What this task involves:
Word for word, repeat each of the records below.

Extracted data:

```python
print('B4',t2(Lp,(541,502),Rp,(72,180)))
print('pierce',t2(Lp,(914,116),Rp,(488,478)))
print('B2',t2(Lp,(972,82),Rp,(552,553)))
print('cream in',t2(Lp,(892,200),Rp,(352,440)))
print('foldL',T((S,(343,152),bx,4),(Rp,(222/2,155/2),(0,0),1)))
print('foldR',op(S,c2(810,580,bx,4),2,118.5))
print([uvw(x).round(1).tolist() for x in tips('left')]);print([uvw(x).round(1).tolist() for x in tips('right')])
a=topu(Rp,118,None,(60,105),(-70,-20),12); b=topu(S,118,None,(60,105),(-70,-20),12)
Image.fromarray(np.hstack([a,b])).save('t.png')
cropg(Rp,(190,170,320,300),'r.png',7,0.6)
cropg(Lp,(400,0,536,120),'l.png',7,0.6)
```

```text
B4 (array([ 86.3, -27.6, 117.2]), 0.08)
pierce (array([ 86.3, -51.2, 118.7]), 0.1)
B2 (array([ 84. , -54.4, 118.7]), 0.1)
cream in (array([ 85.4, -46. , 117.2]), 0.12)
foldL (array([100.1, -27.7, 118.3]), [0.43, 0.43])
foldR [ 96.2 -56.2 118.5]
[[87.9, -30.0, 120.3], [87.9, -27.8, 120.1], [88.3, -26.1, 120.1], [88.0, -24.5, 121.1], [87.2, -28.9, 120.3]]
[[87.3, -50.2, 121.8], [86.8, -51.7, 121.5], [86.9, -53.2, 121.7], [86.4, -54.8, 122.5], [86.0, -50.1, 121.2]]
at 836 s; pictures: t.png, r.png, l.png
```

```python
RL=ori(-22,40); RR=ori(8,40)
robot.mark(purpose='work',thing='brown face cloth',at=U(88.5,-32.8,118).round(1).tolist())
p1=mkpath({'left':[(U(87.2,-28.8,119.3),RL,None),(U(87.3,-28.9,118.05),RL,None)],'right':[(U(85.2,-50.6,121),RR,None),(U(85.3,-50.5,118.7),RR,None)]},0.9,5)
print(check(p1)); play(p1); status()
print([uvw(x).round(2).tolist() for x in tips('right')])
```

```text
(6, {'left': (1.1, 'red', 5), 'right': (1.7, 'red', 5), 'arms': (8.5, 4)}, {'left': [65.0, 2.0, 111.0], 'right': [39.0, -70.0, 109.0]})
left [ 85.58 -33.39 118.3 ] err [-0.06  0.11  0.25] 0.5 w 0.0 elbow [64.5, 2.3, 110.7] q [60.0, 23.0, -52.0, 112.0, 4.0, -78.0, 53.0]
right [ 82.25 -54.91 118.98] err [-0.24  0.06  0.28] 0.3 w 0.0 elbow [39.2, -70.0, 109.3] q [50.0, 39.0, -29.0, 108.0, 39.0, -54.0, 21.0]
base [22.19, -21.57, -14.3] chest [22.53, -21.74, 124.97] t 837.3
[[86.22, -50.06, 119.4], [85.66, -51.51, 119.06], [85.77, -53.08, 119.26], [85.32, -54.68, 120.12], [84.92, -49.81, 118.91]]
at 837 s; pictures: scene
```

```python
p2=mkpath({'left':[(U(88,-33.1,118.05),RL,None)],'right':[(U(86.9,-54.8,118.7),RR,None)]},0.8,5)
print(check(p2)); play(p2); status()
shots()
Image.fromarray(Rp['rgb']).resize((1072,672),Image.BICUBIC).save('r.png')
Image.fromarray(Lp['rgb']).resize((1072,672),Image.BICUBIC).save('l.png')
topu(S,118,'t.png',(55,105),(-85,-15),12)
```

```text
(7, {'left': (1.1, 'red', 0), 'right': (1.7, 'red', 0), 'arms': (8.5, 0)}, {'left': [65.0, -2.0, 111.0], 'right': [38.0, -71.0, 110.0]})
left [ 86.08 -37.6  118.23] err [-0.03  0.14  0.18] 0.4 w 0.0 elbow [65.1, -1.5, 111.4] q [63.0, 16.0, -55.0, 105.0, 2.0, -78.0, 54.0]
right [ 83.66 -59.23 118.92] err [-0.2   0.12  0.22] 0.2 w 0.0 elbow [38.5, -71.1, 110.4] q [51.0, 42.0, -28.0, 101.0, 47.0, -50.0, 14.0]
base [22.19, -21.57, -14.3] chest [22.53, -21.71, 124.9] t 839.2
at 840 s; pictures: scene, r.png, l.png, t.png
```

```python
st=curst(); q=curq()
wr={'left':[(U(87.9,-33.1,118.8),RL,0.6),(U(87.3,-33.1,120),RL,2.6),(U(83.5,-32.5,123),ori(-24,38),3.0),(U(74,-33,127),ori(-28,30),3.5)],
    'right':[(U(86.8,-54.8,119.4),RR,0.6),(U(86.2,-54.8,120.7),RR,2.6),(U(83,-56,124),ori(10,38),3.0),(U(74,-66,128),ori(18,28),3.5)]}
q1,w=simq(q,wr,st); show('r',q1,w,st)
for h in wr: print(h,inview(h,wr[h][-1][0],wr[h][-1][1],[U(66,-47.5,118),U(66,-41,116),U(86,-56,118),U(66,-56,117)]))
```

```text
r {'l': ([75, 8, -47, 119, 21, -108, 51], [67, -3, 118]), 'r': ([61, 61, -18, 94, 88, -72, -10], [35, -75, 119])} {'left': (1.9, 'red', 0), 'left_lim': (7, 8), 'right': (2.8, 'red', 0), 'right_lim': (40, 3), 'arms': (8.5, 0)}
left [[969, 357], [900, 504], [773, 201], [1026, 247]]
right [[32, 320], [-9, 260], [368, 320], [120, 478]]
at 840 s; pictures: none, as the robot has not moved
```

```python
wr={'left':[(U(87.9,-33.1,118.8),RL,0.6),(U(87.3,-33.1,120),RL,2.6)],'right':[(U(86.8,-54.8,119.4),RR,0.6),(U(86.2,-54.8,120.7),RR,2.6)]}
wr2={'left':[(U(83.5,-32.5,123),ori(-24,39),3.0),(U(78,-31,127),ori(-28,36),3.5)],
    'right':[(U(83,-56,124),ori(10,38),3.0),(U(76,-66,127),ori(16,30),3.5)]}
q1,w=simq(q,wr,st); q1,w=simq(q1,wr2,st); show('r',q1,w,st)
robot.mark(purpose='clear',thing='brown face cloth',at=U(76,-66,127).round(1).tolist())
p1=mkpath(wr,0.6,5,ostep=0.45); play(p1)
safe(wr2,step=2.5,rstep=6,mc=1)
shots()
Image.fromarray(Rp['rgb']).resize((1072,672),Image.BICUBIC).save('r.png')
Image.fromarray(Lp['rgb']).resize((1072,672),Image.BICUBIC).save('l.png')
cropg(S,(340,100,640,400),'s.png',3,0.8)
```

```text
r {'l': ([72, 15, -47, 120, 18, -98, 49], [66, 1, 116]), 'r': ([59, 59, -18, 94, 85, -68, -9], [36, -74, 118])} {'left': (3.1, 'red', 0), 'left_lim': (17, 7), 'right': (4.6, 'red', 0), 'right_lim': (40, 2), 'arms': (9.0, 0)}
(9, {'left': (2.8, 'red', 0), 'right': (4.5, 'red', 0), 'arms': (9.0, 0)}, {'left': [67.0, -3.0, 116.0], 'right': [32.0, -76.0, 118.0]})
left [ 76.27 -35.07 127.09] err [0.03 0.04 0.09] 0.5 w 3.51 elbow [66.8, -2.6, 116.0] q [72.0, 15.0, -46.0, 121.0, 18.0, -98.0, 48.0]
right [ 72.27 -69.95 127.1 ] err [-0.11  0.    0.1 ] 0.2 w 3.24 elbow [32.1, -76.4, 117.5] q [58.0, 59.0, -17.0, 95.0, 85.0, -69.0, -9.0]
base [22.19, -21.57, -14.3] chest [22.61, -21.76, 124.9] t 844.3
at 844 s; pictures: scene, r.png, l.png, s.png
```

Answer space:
```python
print('B4',t2(Lp,(541,502),Rp,(72,180)))
print('pierce',t2(Lp,(914,116),Rp,(488,478)))
print('B2',t2(Lp,(972,82),Rp,(552,553)))
print('cream in',t2(Lp,(892,200),Rp,(352,440)))
print('foldL',T((S,(343,152),bx,4),(Rp,(222/2,155/2),(0,0),1)))
print('foldR',op(S,c2(810,580,bx,4),2,118.5))
print([uvw(x).round(1).tolist() for x in tips('left')]);print([uvw(x).round(1).tolist() for x in tips('right')])
a=topu(Rp,118,None,(60,105),(-70,-20),12); b=topu(S,118,None,(60,105),(-70,-20),12)
Image.fromarray(np.hstack([a,b])).save('t.png')
cropg(Rp,(190,170,320,300),'r.png',7,0.6)
cropg(Lp,(400,0,536,120),'l.png',7,0.6)
```

```text
B4 (array([ 86.3, -27.6, 117.2]), 0.08)
pierce (array([ 86.3, -51.2, 118.7]), 0.1)
B2 (array([ 84. , -54.4, 118.7]), 0.1)
cream in (array([ 85.4, -46. , 117.2]), 0.12)
foldL (array([100.1, -27.7, 118.3]), [0.43, 0.43])
foldR [ 96.2 -56.2 118.5]
[[87.9, -30.0, 120.3], [87.9, -27.8, 120.1], [88.3, -26.1, 120.1], [88.0, -24.5, 121.1], [87.2, -28.9, 120.3]]
[[87.3, -50.2, 121.8], [86.8, -51.7, 121.5], [86.9, -53.2, 121.7], [86.4, -54.8, 122.5], [86.0, -50.1, 121.2]]
at 836 s; pictures: t.png, r.png, l.png
```

```python
RL=ori(-22,40); RR=ori(8,40)
robot.mark(purpose='work',thing='brown face cloth',at=U(88.5,-32.8,118).round(1).tolist())
p1=mkpath({'left':[(U(87.2,-28.8,119.3),RL,None),(U(87.3,-28.9,118.05),RL,None)],'right':[(U(85.2,-50.6,121),RR,None),(U(85.3,-50.5,118.7),RR,None)]},0.9,5)
print(check(p1)); play(p1); status()
print([uvw(x).round(2).tolist() for x in tips('right')])
```

```text
(6, {'left': (1.1, 'red', 5), 'right': (1.7, 'red', 5), 'arms': (8.5, 4)}, {'left': [65.0, 2.0, 111.0], 'right': [39.0, -70.0, 109.0]})
left [ 85.58 -33.39 118.3 ] err [-0.06  0.11  0.25] 0.5 w 0.0 elbow [64.5, 2.3, 110.7] q [60.0, 23.0, -52.0, 112.0, 4.0, -78.0, 53.0]
right [ 82.25 -54.91 118.98] err [-0.24  0.06  0.28] 0.3 w 0.0 elbow [39.2, -70.0, 109.3] q [50.0, 39.0, -29.0, 108.0, 39.0, -54.0, 21.0]
base [22.19, -21.57, -14.3] chest [22.53, -21.74, 124.97] t 837.3
[[86.22, -50.06, 119.4], [85.66, -51.51, 119.06], [85.77, -53.08, 119.26], [85.32, -54.68, 120.12], [84.92, -49.81, 118.91]]
at 837 s; pictures: scene
```

```python
p2=mkpath({'left':[(U(88,-33.1,118.05),RL,None)],'right':[(U(86.9,-54.8,118.7),RR,None)]},0.8,5)
print(check(p2)); play(p2); status()
shots()
Image.fromarray(Rp['rgb']).resize((1072,672),Image.BICUBIC).save('r.png')
Image.fromarray(Lp['rgb']).resize((1072,672),Image.BICUBIC).save('l.png')
topu(S,118,'t.png',(55,105),(-85,-15),12)
```

```text
(7, {'left': (1.1, 'red', 0), 'right': (1.7, 'red', 0), 'arms': (8.5, 0)}, {'left': [65.0, -2.0, 111.0], 'right': [38.0, -71.0, 110.0]})
left [ 86.08 -37.6  118.23] err [-0.03  0.14  0.18] 0.4 w 0.0 elbow [65.1, -1.5, 111.4] q [63.0, 16.0, -55.0, 105.0, 2.0, -78.0, 54.0]
right [ 83.66 -59.23 118.92] err [-0.2   0.12  0.22] 0.2 w 0.0 elbow [38.5, -71.1, 110.4] q [51.0, 42.0, -28.0, 101.0, 47.0, -50.0, 14.0]
base [22.19, -21.57, -14.3] chest [22.53, -21.71, 124.9] t 839.2
at 840 s; pictures: scene, r.png, l.png, t.png
```

```python
st=curst(); q=curq()
wr={'left':[(U(87.9,-33.1,118.8),RL,0.6),(U(87.3,-33.1,120),RL,2.6),(U(83.5,-32.5,123),ori(-24,38),3.0),(U(74,-33,127),ori(-28,30),3.5)],
    'right':[(U(86.8,-54.8,119.4),RR,0.6),(U(86.2,-54.8,120.7),RR,2.6),(U(83,-56,124),ori(10,38),3.0),(U(74,-66,128),ori(18,28),3.5)]}
q1,w=simq(q,wr,st); show('r',q1,w,st)
for h in wr: print(h,inview(h,wr[h][-1][0],wr[h][-1][1],[U(66,-47.5,118),U(66,-41,116),U(86,-56,118),U(66,-56,117)]))
```

```text
r {'l': ([75, 8, -47, 119, 21, -108, 51], [67, -3, 118]), 'r': ([61, 61, -18, 94, 88, -72, -10], [35, -75, 119])} {'left': (1.9, 'red', 0), 'left_lim': (7, 8), 'right': (2.8, 'red', 0), 'right_lim': (40, 3), 'arms': (8.5, 0)}
left [[969, 357], [900, 504], [773, 201], [1026, 247]]
right [[32, 320], [-9, 260], [368, 320], [120, 478]]
at 840 s; pictures: none, as the robot has not moved
```

```python
wr={'left':[(U(87.9,-33.1,118.8),RL,0.6),(U(87.3,-33.1,120),RL,2.6)],'right':[(U(86.8,-54.8,119.4),RR,0.6),(U(86.2,-54.8,120.7),RR,2.6)]}
wr2={'left':[(U(83.5,-32.5,123),ori(-24,39),3.0),(U(78,-31,127),ori(-28,36),3.5)],
    'right':[(U(83,-56,124),ori(10,38),3.0),(U(76,-66,127),ori(16,30),3.5)]}
q1,w=simq(q,wr,st); q1,w=simq(q1,wr2,st); show('r',q1,w,st)
robot.mark(purpose='clear',thing='brown face cloth',at=U(76,-66,127).round(1).tolist())
p1=mkpath(wr,0.6,5,ostep=0.45); play(p1)
safe(wr2,step=2.5,rstep=6,mc=1)
shots()
Image.fromarray(Rp['rgb']).resize((1072,672),Image.BICUBIC).save('r.png')
Image.fromarray(Lp['rgb']).resize((1072,672),Image.BICUBIC).save('l.png')
cropg(S,(340,100,640,400),'s.png',3,0.8)
```

```text
r {'l': ([72, 15, -47, 120, 18, -98, 49], [66, 1, 116]), 'r': ([59, 59, -18, 94, 85, -68, -9], [36, -74, 118])} {'left': (3.1, 'red', 0), 'left_lim': (17, 7), 'right': (4.6, 'red', 0), 'right_lim': (40, 2), 'arms': (9.0, 0)}
(9, {'left': (2.8, 'red', 0), 'right': (4.5, 'red', 0), 'arms': (9.0, 0)}, {'left': [67.0, -3.0, 116.0], 'right': [32.0, -76.0, 118.0]})
left [ 76.27 -35.07 127.09] err [0.03 0.04 0.09] 0.5 w 3.51 elbow [66.8, -2.6, 116.0] q [72.0, 15.0, -46.0, 121.0, 18.0, -98.0, 48.0]
right [ 72.27 -69.95 127.1 ] err [-0.11  0.    0.1 ] 0.2 w 3.24 elbow [32.1, -76.4, 117.5] q [58.0, 59.0, -17.0, 95.0, 85.0, -69.0, -9.0]
base [22.19, -21.57, -14.3] chest [22.61, -21.76, 124.9] t 844.3
at 844 s; pictures: scene, r.png, l.png, s.png
```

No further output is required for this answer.